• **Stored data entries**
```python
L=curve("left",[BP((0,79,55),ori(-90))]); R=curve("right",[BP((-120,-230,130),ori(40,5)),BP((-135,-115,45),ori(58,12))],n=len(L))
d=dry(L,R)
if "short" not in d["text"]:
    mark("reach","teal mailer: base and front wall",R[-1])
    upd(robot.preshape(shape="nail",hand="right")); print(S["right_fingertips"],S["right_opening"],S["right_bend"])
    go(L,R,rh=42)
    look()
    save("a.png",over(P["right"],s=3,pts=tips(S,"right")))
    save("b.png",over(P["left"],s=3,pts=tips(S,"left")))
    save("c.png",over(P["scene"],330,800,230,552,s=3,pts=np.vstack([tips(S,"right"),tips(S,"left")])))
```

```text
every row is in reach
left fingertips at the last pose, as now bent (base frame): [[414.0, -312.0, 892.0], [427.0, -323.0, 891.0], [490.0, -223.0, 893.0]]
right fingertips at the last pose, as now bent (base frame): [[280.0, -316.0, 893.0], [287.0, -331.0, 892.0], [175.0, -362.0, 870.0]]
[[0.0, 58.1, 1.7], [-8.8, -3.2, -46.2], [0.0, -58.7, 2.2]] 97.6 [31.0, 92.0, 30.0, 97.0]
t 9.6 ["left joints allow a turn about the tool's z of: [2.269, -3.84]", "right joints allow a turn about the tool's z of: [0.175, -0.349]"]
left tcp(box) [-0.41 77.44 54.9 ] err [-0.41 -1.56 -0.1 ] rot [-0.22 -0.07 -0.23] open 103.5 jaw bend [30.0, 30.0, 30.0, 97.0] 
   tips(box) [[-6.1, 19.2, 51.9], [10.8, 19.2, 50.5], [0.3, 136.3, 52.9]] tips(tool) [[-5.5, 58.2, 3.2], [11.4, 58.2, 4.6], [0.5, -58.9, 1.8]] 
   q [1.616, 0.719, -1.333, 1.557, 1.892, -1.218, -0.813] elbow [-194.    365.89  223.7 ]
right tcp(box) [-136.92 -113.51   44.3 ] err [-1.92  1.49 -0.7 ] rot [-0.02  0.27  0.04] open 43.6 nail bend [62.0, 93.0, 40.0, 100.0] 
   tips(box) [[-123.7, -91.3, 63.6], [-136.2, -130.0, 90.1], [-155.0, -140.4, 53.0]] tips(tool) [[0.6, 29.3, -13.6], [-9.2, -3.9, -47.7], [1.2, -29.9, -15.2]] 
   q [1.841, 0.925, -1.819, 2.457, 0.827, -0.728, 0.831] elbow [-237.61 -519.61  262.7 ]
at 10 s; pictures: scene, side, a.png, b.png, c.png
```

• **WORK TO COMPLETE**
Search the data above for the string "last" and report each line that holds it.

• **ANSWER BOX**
left fingertips at the last pose, as now bent (base frame): [[414.0, -312.0, 892.0], [427.0, -323.0, 891.0], [490.0, -223.0, 893.0]]
right fingertips at the last pose, as now bent (base frame): [[280.0, -316.0, 893.0], [287.0, -331.0, 892.0], [175.0, -362.0, 870.0]]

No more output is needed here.